SOLO, MettaNEWS – Kementerian Agama (Kemenag) Kota Solo terus bersiap menghadapi musim haji 2023. Mulai dari manasik, hingga tes kesehatan digiatkan mengingat calon jemaah haji didominasi oleh lanjut usia (lansia).
Kepala Kemenag Solo, Hidayat Masykur mengungkapkan hingga saat ini sudah ada 432 calon jemaah haji dengan 5 diantaranya merupakan pekerja haji pendamping (PHD) yang dipastikan berangkat ke Tanah Suci.
Jumlah ini diperkirakan akan bertambah hingga Jumat (19/5/2023) besok.
“Untuk persiapan ibadah haji dari Kota Solo insyaallah kita sudah siapkan semaksimal mungkin,” katanya saat berbincang di Kantor Kemenag Solo, Rabu (17/5/2023).
Hidayat menyampaikan, calon jemaah haji asal Kota Solo kloter pertama akan masuk ke Asrama Haji Donohudan (AHD), Boyolali pada 8 Juni 2023.
“Satu hari kloter 52, 53, 54 karena jumlahnya 432 kita buat skala yang sekarang 432 berarti dibagi menjadi 2 kloter. Karena kita juga nutup kekurangan dari Jogja, akhirnya sebagian yang (kloter) 52 nutup kekurangan Jogja terus ditambah yang (kloter) 53 genap 354 jamaah dan selebihnya masuk di (kloter) 54,” jelasnya.
Jumlah ini belum termasuk kuota tambahan 8.000 jemaah secara nasional. Maka tidak menutup kemungkinan jika nantinya secara total jumlah jemaah akan mencapai ribuan.
“Karena kita mendapatkan kuota tambahan 8 ribu yang sampai saat ini kan belum terdistribusi. Ini barangkali ada satu dua orang yang bagian dari Kota Solo yang mungkin juga akan ikut serta untuk pemberangkatan haji tahun ini,” katanya.
Manasik haji tingkat kota dan tingkat kecamatan juga sudah dilaksanakan para calon jemaah.

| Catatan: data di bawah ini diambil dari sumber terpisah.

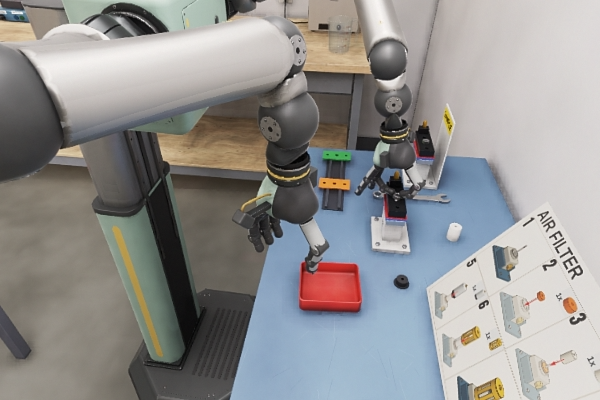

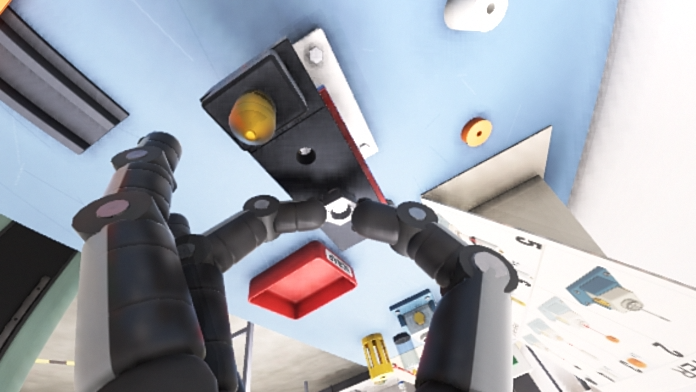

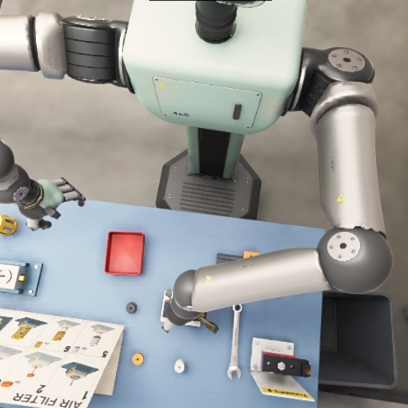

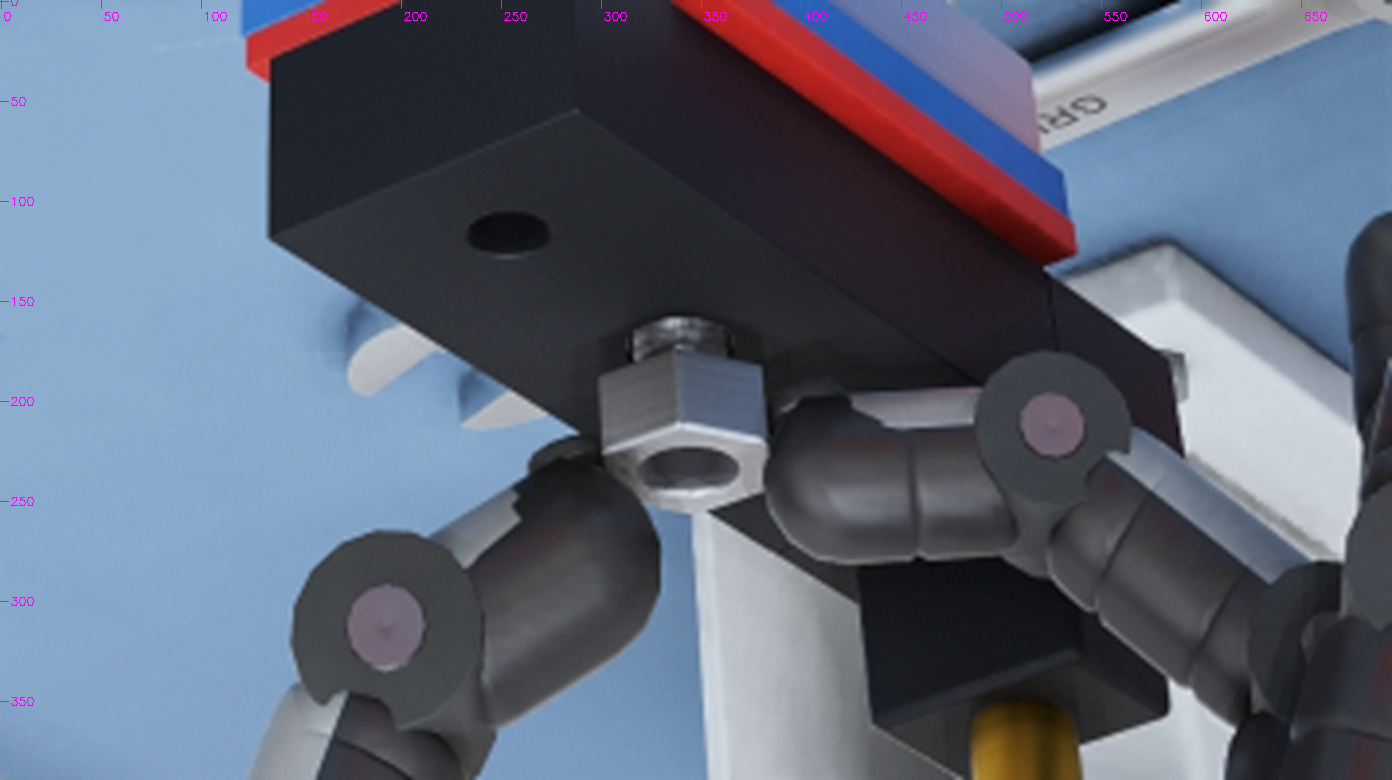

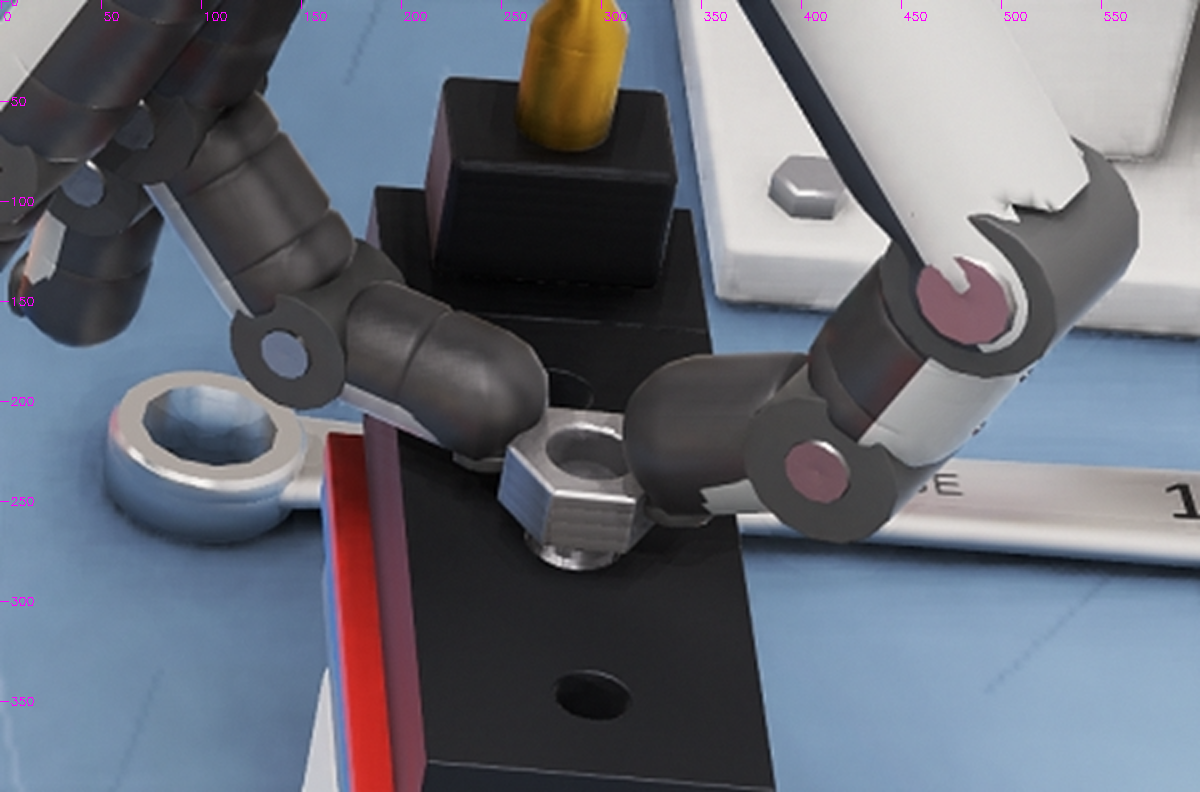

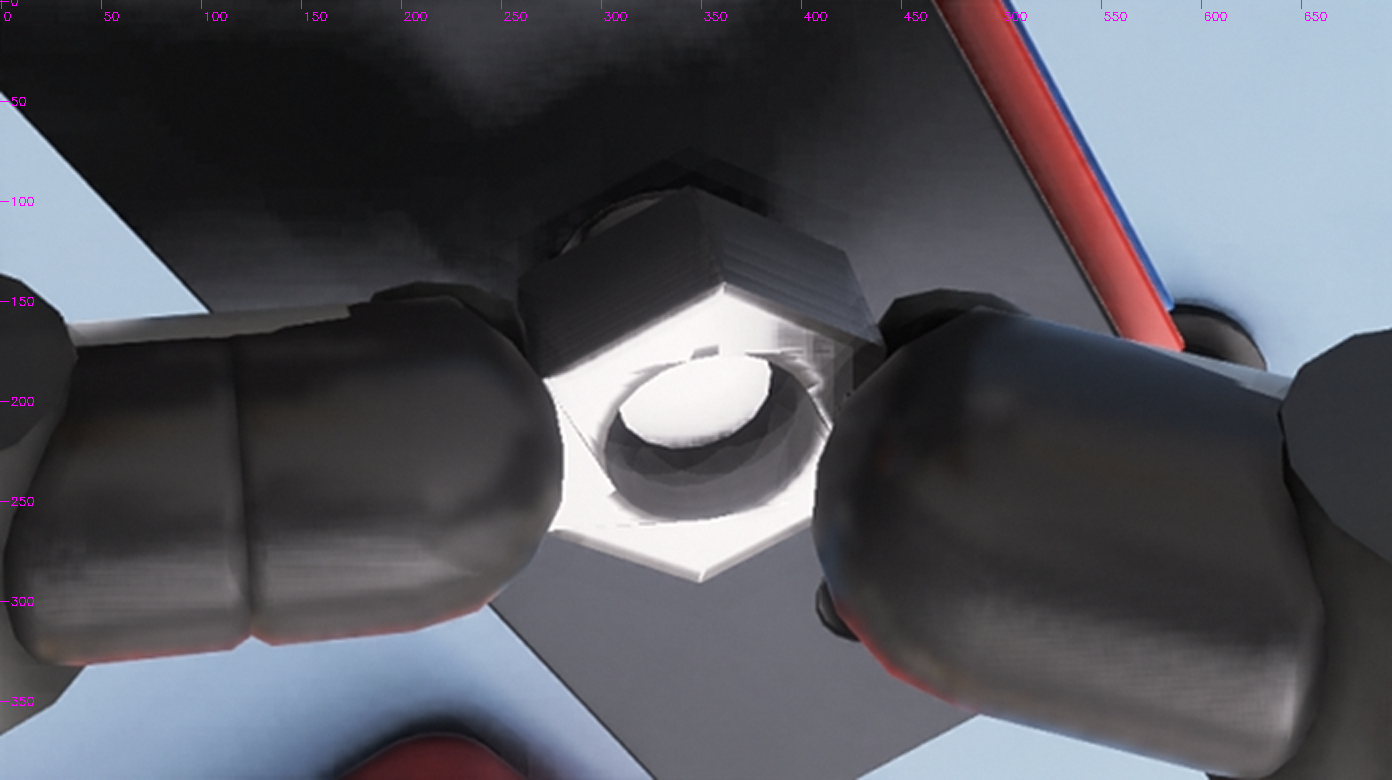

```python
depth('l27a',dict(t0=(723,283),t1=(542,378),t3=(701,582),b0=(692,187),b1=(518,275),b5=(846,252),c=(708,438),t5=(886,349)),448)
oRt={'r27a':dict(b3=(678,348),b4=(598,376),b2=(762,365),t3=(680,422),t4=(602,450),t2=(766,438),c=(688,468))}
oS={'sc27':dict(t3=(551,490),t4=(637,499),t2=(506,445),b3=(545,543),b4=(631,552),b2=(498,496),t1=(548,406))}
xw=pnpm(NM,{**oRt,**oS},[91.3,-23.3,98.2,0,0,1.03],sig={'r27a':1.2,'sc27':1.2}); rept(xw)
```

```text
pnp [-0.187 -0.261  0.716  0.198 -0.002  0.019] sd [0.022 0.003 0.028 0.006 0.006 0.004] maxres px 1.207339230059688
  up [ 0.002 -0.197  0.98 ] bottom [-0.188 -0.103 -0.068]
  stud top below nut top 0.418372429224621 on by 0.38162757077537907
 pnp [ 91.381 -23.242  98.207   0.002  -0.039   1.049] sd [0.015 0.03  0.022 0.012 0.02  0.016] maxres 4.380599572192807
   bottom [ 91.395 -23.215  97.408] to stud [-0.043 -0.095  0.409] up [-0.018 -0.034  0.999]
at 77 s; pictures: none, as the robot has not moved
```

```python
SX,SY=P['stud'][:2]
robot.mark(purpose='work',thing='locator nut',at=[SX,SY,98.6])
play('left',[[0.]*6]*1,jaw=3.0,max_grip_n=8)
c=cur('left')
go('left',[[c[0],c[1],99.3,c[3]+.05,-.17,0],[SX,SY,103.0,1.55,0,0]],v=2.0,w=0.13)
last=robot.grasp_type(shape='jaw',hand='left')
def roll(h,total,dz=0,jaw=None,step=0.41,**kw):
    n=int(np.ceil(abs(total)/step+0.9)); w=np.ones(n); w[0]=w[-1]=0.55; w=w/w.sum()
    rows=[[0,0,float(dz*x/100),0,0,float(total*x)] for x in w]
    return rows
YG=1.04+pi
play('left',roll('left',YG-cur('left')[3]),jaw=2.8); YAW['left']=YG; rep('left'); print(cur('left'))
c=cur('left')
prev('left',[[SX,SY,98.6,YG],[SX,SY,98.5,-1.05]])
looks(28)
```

Mereka nantinya akan berangkat ke Kota Jeddah Arab Saudi pada 9 Juni 2023.
“Kemudian untuk hal-hal yang lain seperti paspor visa insyaallah sudah 100 persen. Terkait dengan pelaksanaan yang lain seperti rencana penerbangan dan sebagainya insyaallah sudah pada disiapkan, karena kita selama manasik sudah ada hal-hal yang kita bawa,” tandasnya.